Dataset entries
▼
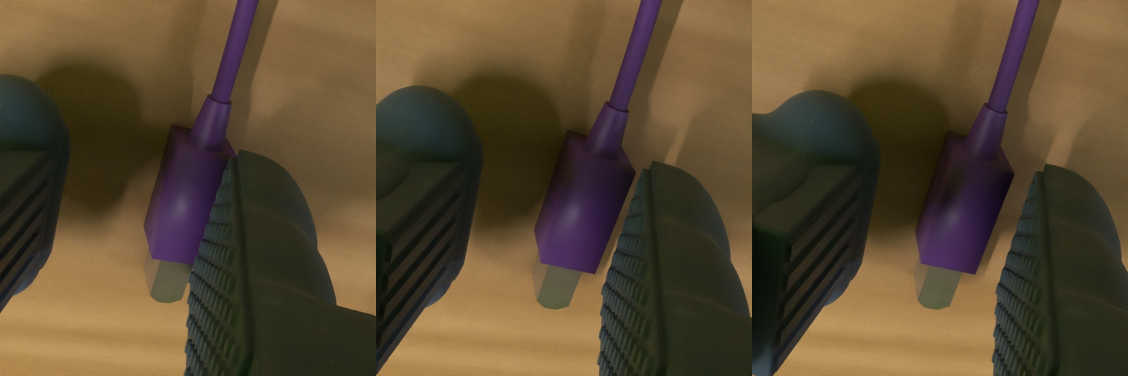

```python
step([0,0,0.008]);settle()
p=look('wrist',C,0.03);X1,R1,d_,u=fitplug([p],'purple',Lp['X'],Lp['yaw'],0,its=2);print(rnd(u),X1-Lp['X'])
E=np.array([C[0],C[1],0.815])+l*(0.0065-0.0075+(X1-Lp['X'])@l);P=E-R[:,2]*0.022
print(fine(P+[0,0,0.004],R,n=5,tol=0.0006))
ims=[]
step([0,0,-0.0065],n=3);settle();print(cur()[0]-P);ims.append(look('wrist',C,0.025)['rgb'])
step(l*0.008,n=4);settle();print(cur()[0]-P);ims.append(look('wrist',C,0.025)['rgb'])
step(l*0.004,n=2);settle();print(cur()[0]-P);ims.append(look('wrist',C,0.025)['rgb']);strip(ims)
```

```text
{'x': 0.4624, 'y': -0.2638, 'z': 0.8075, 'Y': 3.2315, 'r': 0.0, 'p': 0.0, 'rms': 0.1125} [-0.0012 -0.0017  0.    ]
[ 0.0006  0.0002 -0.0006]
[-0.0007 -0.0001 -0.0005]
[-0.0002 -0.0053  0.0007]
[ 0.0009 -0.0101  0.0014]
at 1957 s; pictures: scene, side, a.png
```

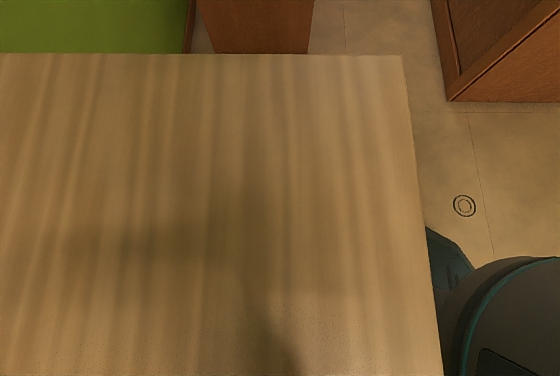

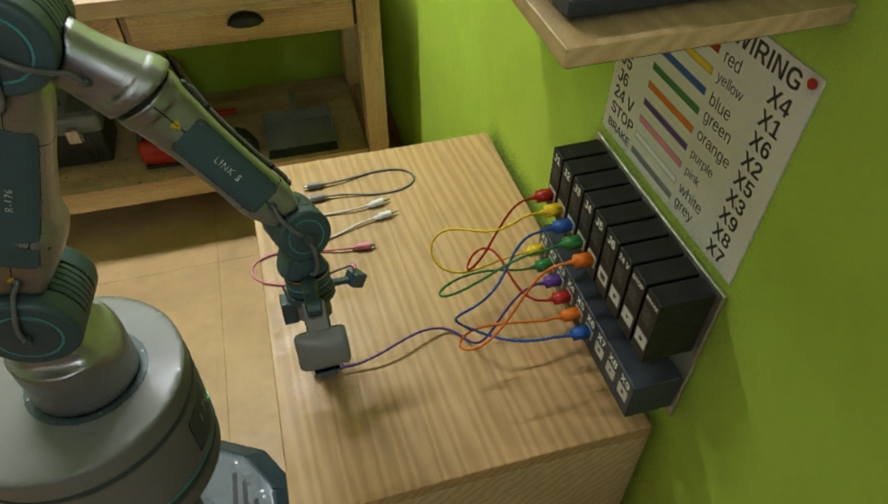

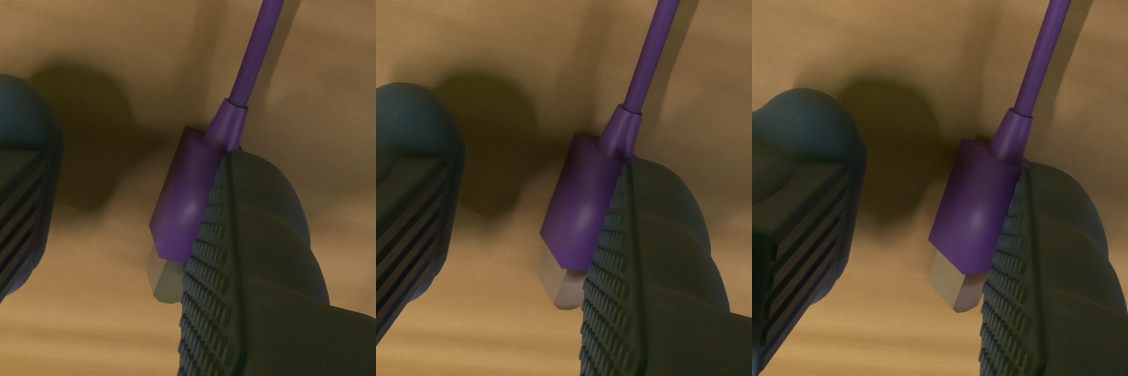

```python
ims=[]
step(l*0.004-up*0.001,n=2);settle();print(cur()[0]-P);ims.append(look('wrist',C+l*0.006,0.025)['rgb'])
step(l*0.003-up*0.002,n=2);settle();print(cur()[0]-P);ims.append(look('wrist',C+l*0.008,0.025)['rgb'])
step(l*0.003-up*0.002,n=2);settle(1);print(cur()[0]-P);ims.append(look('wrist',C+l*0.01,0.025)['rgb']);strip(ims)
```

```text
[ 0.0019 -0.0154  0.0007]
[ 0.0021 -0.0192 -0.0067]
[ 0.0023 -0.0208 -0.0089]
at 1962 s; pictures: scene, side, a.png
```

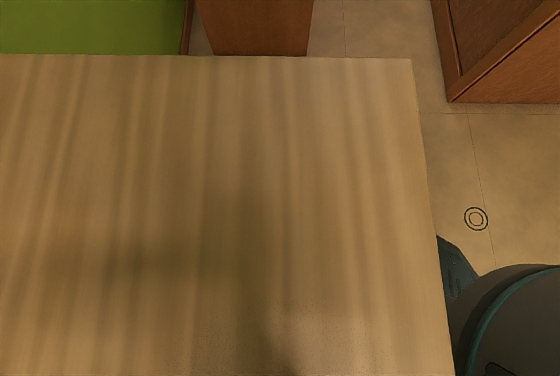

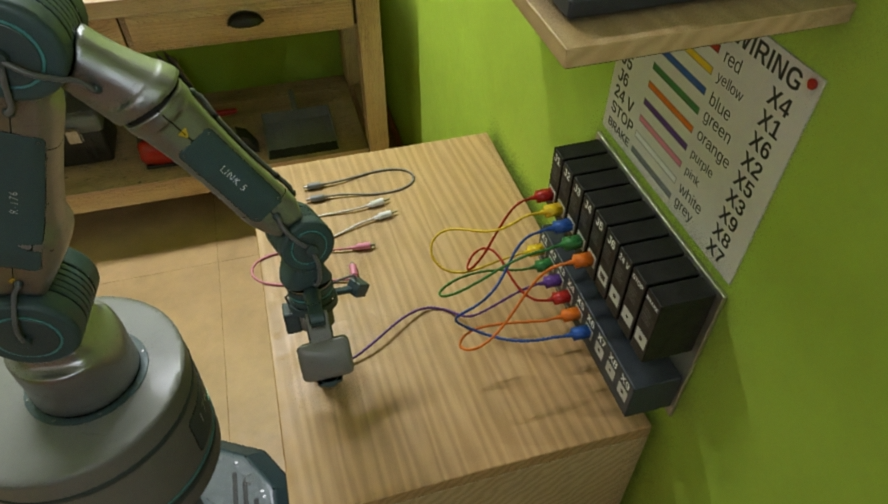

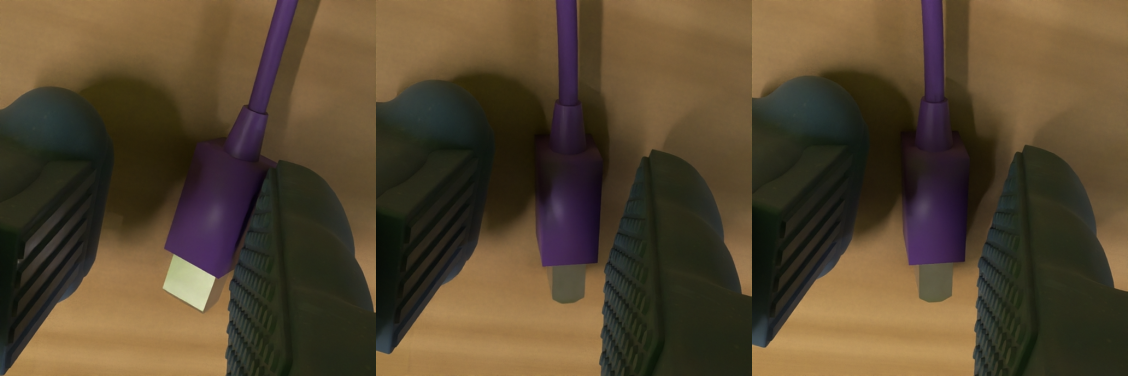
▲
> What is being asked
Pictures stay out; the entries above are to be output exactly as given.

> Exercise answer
```python
step([0,0,0.008]);settle()
p=look('wrist',C,0.03);X1,R1,d_,u=fitplug([p],'purple',Lp['X'],Lp['yaw'],0,its=2);print(rnd(u),X1-Lp['X'])
E=np.array([C[0],C[1],0.815])+l*(0.0065-0.0075+(X1-Lp['X'])@l);P=E-R[:,2]*0.022
print(fine(P+[0,0,0.004],R,n=5,tol=0.0006))
ims=[]
step([0,0,-0.0065],n=3);settle();print(cur()[0]-P);ims.append(look('wrist',C,0.025)['rgb'])
step(l*0.008,n=4);settle();print(cur()[0]-P);ims.append(look('wrist',C,0.025)['rgb'])
step(l*0.004,n=2);settle();print(cur()[0]-P);ims.append(look('wrist',C,0.025)['rgb']);strip(ims)
```

```text
{'x': 0.4624, 'y': -0.2638, 'z': 0.8075, 'Y': 3.2315, 'r': 0.0, 'p': 0.0, 'rms': 0.1125} [-0.0012 -0.0017  0.    ]
[ 0.0006  0.0002 -0.0006]
[-0.0007 -0.0001 -0.0005]
[-0.0002 -0.0053  0.0007]
[ 0.0009 -0.0101  0.0014]
at 1957 s; pictures: scene, side, a.png
```




```python
ims=[]
step(l*0.004-up*0.001,n=2);settle();print(cur()[0]-P);ims.append(look('wrist',C+l*0.006,0.025)['rgb'])
step(l*0.003-up*0.002,n=2);settle();print(cur()[0]-P);ims.append(look('wrist',C+l*0.008,0.025)['rgb'])
step(l*0.003-up*0.002,n=2);settle(1);print(cur()[0]-P);ims.append(look('wrist',C+l*0.01,0.025)['rgb']);strip(ims)
```

```text
[ 0.0019 -0.0154  0.0007]
[ 0.0021 -0.0192 -0.0067]
[ 0.0023 -0.0208 -0.0089]
at 1962 s; pictures: scene, side, a.png
```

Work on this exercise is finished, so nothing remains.